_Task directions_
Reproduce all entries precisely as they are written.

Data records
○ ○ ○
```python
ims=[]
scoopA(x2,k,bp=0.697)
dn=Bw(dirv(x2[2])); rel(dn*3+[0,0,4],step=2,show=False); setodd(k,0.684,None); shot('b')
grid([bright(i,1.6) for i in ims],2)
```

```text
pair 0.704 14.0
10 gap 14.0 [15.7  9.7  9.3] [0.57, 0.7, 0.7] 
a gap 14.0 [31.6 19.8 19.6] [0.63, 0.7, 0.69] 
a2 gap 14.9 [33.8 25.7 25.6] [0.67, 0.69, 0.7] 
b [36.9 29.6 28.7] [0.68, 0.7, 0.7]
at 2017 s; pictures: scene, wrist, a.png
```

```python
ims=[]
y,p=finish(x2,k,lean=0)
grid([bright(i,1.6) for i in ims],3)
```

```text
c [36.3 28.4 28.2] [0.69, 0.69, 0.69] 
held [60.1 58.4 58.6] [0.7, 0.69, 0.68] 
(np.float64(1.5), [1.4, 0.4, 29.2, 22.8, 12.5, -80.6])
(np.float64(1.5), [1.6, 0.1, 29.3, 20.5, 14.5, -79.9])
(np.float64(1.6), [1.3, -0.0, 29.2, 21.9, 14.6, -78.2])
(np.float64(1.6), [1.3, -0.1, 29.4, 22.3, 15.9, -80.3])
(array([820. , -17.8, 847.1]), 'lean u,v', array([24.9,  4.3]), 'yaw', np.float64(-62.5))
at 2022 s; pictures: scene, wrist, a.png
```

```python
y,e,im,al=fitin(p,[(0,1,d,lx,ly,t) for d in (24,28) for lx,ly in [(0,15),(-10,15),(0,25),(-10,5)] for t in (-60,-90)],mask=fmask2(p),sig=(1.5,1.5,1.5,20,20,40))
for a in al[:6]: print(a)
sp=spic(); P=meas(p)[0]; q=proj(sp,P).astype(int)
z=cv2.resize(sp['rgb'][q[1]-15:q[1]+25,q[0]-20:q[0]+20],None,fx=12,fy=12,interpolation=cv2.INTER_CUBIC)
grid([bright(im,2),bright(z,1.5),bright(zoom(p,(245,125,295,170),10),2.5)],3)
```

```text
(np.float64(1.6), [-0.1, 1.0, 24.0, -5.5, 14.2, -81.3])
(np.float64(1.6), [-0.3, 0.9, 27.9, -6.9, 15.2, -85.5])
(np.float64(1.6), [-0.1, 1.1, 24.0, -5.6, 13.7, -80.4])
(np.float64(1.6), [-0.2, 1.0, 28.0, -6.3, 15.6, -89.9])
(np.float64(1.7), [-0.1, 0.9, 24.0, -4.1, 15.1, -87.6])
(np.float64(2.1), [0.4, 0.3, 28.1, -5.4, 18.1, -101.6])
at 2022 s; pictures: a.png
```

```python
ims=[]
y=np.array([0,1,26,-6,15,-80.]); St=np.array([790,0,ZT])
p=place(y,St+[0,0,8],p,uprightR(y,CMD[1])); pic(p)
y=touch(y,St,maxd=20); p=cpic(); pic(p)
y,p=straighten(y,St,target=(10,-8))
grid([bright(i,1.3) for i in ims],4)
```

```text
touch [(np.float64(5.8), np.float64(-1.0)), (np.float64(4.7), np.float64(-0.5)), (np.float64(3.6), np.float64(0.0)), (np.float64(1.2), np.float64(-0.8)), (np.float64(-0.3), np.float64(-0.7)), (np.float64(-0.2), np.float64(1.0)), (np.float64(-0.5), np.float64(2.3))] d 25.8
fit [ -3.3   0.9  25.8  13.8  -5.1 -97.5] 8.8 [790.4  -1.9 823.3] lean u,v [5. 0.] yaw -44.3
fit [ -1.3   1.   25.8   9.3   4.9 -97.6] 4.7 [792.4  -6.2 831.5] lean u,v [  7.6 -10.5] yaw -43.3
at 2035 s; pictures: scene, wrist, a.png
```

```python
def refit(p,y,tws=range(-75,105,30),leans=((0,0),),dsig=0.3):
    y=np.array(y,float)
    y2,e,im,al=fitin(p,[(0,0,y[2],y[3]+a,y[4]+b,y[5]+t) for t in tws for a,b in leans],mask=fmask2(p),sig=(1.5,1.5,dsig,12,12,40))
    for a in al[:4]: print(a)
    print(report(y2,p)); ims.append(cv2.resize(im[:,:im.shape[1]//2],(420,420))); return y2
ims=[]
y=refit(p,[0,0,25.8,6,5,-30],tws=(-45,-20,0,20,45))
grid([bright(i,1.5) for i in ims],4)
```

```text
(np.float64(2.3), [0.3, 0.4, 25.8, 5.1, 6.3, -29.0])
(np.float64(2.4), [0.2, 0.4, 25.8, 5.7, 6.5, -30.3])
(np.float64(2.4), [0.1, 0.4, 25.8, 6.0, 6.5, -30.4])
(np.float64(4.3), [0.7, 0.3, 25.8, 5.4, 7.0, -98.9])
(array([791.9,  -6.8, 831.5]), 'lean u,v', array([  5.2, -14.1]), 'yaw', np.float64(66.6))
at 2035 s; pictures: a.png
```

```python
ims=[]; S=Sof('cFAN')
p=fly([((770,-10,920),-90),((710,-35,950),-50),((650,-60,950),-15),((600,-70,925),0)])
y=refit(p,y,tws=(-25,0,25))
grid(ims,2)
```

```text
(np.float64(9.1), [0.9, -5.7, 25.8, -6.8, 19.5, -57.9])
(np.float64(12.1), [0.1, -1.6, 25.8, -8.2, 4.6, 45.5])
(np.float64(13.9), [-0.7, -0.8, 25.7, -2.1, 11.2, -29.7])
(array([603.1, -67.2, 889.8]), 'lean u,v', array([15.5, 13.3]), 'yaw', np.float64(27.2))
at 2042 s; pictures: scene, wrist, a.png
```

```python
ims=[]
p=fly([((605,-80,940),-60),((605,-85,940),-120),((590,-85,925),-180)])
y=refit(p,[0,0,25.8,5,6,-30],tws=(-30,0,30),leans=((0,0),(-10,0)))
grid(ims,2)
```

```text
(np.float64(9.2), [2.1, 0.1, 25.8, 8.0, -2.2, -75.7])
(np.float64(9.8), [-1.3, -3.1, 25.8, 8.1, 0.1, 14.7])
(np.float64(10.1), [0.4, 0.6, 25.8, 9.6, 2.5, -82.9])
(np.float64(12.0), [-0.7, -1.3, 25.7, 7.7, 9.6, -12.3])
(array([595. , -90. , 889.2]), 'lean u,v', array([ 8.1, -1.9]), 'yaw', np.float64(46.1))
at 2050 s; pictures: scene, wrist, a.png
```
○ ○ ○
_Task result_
```python
ims=[]
scoopA(x2,k,bp=0.697)
dn=Bw(dirv(x2[2])); rel(dn*3+[0,0,4],step=2,show=False); setodd(k,0.684,None); shot('b')
grid([bright(i,1.6) for i in ims],2)
```

```text
pair 0.704 14.0
10 gap 14.0 [15.7  9.7  9.3] [0.57, 0.7, 0.7] 
a gap 14.0 [31.6 19.8 19.6] [0.63, 0.7, 0.69] 
a2 gap 14.9 [33.8 25.7 25.6] [0.67, 0.69, 0.7] 
b [36.9 29.6 28.7] [0.68, 0.7, 0.7]
at 2017 s; pictures: scene, wrist, a.png
```

```python
ims=[]
y,p=finish(x2,k,lean=0)
grid([bright(i,1.6) for i in ims],3)
```

```text
c [36.3 28.4 28.2] [0.69, 0.69, 0.69] 
held [60.1 58.4 58.6] [0.7, 0.69, 0.68] 
(np.float64(1.5), [1.4, 0.4, 29.2, 22.8, 12.5, -80.6])
(np.float64(1.5), [1.6, 0.1, 29.3, 20.5, 14.5, -79.9])
(np.float64(1.6), [1.3, -0.0, 29.2, 21.9, 14.6, -78.2])
(np.float64(1.6), [1.3, -0.1, 29.4, 22.3, 15.9, -80.3])
(array([820. , -17.8, 847.1]), 'lean u,v', array([24.9,  4.3]), 'yaw', np.float64(-62.5))
at 2022 s; pictures: scene, wrist, a.png
```

```python
y,e,im,al=fitin(p,[(0,1,d,lx,ly,t) for d in (24,28) for lx,ly in [(0,15),(-10,15),(0,25),(-10,5)] for t in (-60,-90)],mask=fmask2(p),sig=(1.5,1.5,1.5,20,20,40))
for a in al[:6]: print(a)
sp=spic(); P=meas(p)[0]; q=proj(sp,P).astype(int)
z=cv2.resize(sp['rgb'][q[1]-15:q[1]+25,q[0]-20:q[0]+20],None,fx=12,fy=12,interpolation=cv2.INTER_CUBIC)
grid([bright(im,2),bright(z,1.5),bright(zoom(p,(245,125,295,170),10),2.5)],3)
```

```text
(np.float64(1.6), [-0.1, 1.0, 24.0, -5.5, 14.2, -81.3])
(np.float64(1.6), [-0.3, 0.9, 27.9, -6.9, 15.2, -85.5])
(np.float64(1.6), [-0.1, 1.1, 24.0, -5.6, 13.7, -80.4])
(np.float64(1.6), [-0.2, 1.0, 28.0, -6.3, 15.6, -89.9])
(np.float64(1.7), [-0.1, 0.9, 24.0, -4.1, 15.1, -87.6])
(np.float64(2.1), [0.4, 0.3, 28.1, -5.4, 18.1, -101.6])
at 2022 s; pictures: a.png
```

```python
ims=[]
y=np.array([0,1,26,-6,15,-80.]); St=np.array([790,0,ZT])
p=place(y,St+[0,0,8],p,uprightR(y,CMD[1])); pic(p)
y=touch(y,St,maxd=20); p=cpic(); pic(p)
y,p=straighten(y,St,target=(10,-8))
grid([bright(i,1.3) for i in ims],4)
```

```text
touch [(np.float64(5.8), np.float64(-1.0)), (np.float64(4.7), np.float64(-0.5)), (np.float64(3.6), np.float64(0.0)), (np.float64(1.2), np.float64(-0.8)), (np.float64(-0.3), np.float64(-0.7)), (np.float64(-0.2), np.float64(1.0)), (np.float64(-0.5), np.float64(2.3))] d 25.8
fit [ -3.3   0.9  25.8  13.8  -5.1 -97.5] 8.8 [790.4  -1.9 823.3] lean u,v [5. 0.] yaw -44.3
fit [ -1.3   1.   25.8   9.3   4.9 -97.6] 4.7 [792.4  -6.2 831.5] lean u,v [  7.6 -10.5] yaw -43.3
at 2035 s; pictures: scene, wrist, a.png
```

```python
def refit(p,y,tws=range(-75,105,30),leans=((0,0),),dsig=0.3):
    y=np.array(y,float)
    y2,e,im,al=fitin(p,[(0,0,y[2],y[3]+a,y[4]+b,y[5]+t) for t in tws for a,b in leans],mask=fmask2(p),sig=(1.5,1.5,dsig,12,12,40))
    for a in al[:4]: print(a)
    print(report(y2,p)); ims.append(cv2.resize(im[:,:im.shape[1]//2],(420,420))); return y2
ims=[]
y=refit(p,[0,0,25.8,6,5,-30],tws=(-45,-20,0,20,45))
grid([bright(i,1.5) for i in ims],4)
```

```text
(np.float64(2.3), [0.3, 0.4, 25.8, 5.1, 6.3, -29.0])
(np.float64(2.4), [0.2, 0.4, 25.8, 5.7, 6.5, -30.3])
(np.float64(2.4), [0.1, 0.4, 25.8, 6.0, 6.5, -30.4])
(np.float64(4.3), [0.7, 0.3, 25.8, 5.4, 7.0, -98.9])
(array([791.9,  -6.8, 831.5]), 'lean u,v', array([  5.2, -14.1]), 'yaw', np.float64(66.6))
at 2035 s; pictures: a.png
```

```python
ims=[]; S=Sof('cFAN')
p=fly([((770,-10,920),-90),((710,-35,950),-50),((650,-60,950),-15),((600,-70,925),0)])
y=refit(p,y,tws=(-25,0,25))
grid(ims,2)
```

```text
(np.float64(9.1), [0.9, -5.7, 25.8, -6.8, 19.5, -57.9])
(np.float64(12.1), [0.1, -1.6, 25.8, -8.2, 4.6, 45.5])
(np.float64(13.9), [-0.7, -0.8, 25.7, -2.1, 11.2, -29.7])
(array([603.1, -67.2, 889.8]), 'lean u,v', array([15.5, 13.3]), 'yaw', np.float64(27.2))
at 2042 s; pictures: scene, wrist, a.png
```

```python
ims=[]
p=fly([((605,-80,940),-60),((605,-85,940),-120),((590,-85,925),-180)])
y=refit(p,[0,0,25.8,5,6,-30],tws=(-30,0,30),leans=((0,0),(-10,0)))
grid(ims,2)
```

```text
(np.float64(9.2), [2.1, 0.1, 25.8, 8.0, -2.2, -75.7])
(np.float64(9.8), [-1.3, -3.1, 25.8, 8.1, 0.1, 14.7])
(np.float64(10.1), [0.4, 0.6, 25.8, 9.6, 2.5, -82.9])
(np.float64(12.0), [-0.7, -1.3, 25.7, 7.7, 9.6, -12.3])
(array([595. , -90. , 889.2]), 'lean u,v', array([ 8.1, -1.9]), 'yaw', np.float64(46.1))
at 2050 s; pictures: scene, wrist, a.png
```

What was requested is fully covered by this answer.